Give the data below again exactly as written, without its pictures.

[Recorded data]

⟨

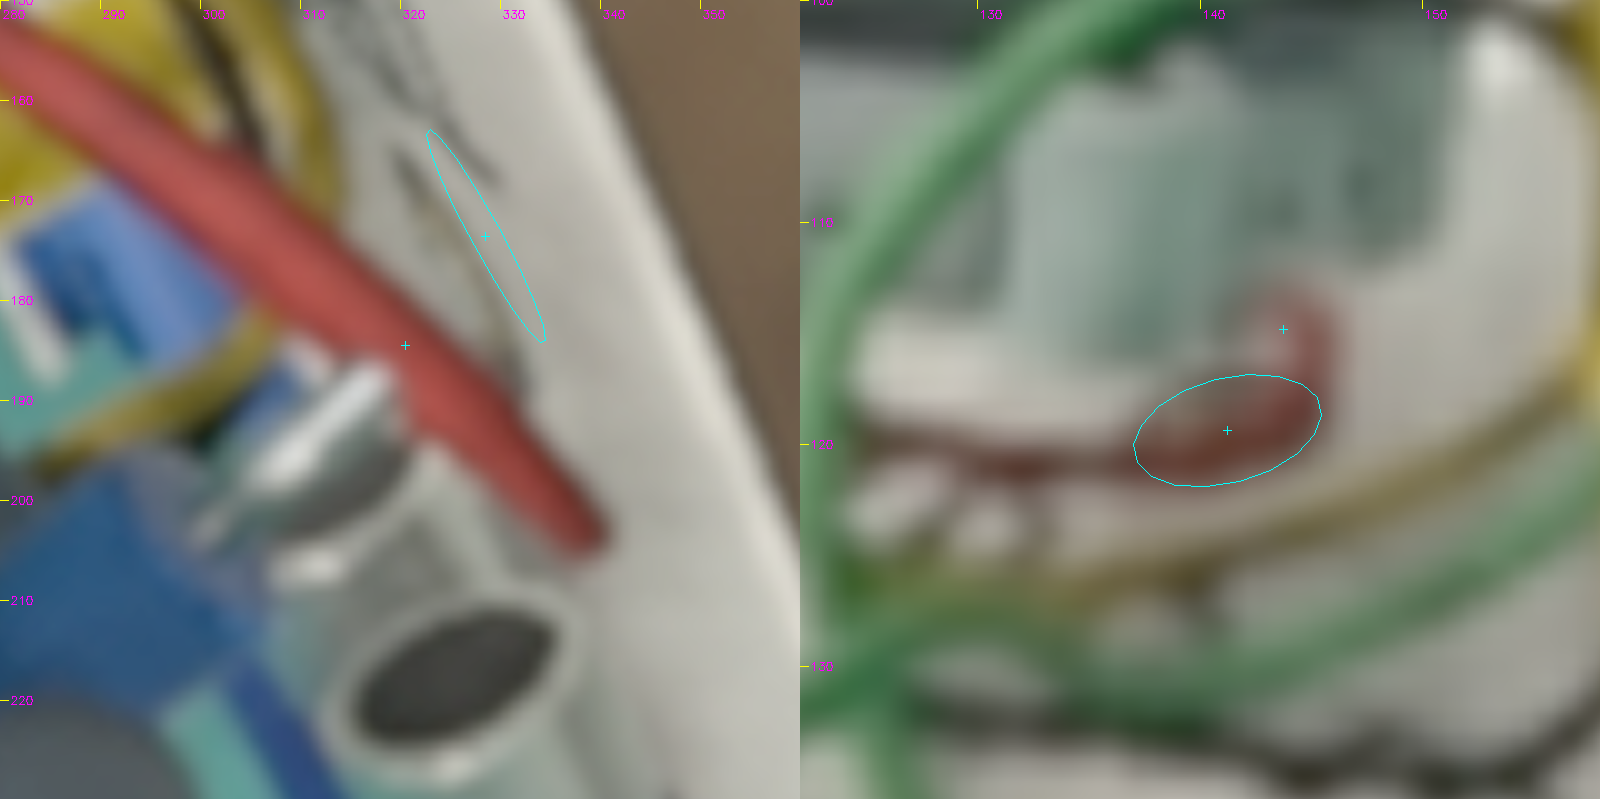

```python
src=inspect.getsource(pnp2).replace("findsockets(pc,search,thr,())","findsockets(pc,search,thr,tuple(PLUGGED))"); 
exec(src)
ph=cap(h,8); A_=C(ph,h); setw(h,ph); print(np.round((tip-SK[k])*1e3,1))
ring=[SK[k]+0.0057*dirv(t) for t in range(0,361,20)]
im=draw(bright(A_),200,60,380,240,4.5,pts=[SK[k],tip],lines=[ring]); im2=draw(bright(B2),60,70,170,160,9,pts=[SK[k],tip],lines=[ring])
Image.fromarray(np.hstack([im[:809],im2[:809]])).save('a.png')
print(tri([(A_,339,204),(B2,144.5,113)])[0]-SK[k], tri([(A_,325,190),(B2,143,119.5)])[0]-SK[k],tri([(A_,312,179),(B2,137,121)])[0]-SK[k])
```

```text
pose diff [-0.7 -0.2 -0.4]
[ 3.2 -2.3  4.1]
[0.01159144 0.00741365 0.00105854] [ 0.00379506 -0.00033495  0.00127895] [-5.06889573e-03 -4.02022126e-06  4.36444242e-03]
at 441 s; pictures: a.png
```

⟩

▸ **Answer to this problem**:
```python
src=inspect.getsource(pnp2).replace("findsockets(pc,search,thr,())","findsockets(pc,search,thr,tuple(PLUGGED))"); 
exec(src)
ph=cap(h,8); A_=C(ph,h); setw(h,ph); print(np.round((tip-SK[k])*1e3,1))
ring=[SK[k]+0.0057*dirv(t) for t in range(0,361,20)]
im=draw(bright(A_),200,60,380,240,4.5,pts=[SK[k],tip],lines=[ring]); im2=draw(bright(B2),60,70,170,160,9,pts=[SK[k],tip],lines=[ring])
Image.fromarray(np.hstack([im[:809],im2[:809]])).save('a.png')
print(tri([(A_,339,204),(B2,144.5,113)])[0]-SK[k], tri([(A_,325,190),(B2,143,119.5)])[0]-SK[k],tri([(A_,312,179),(B2,137,121)])[0]-SK[k])
```

```text
pose diff [-0.7 -0.2 -0.4]
[ 3.2 -2.3  4.1]
[0.01159144 0.00741365 0.00105854] [ 0.00379506 -0.00033495  0.00127895] [-5.06889573e-03 -4.02022126e-06  4.36444242e-03]
at 441 s; pictures: a.png
```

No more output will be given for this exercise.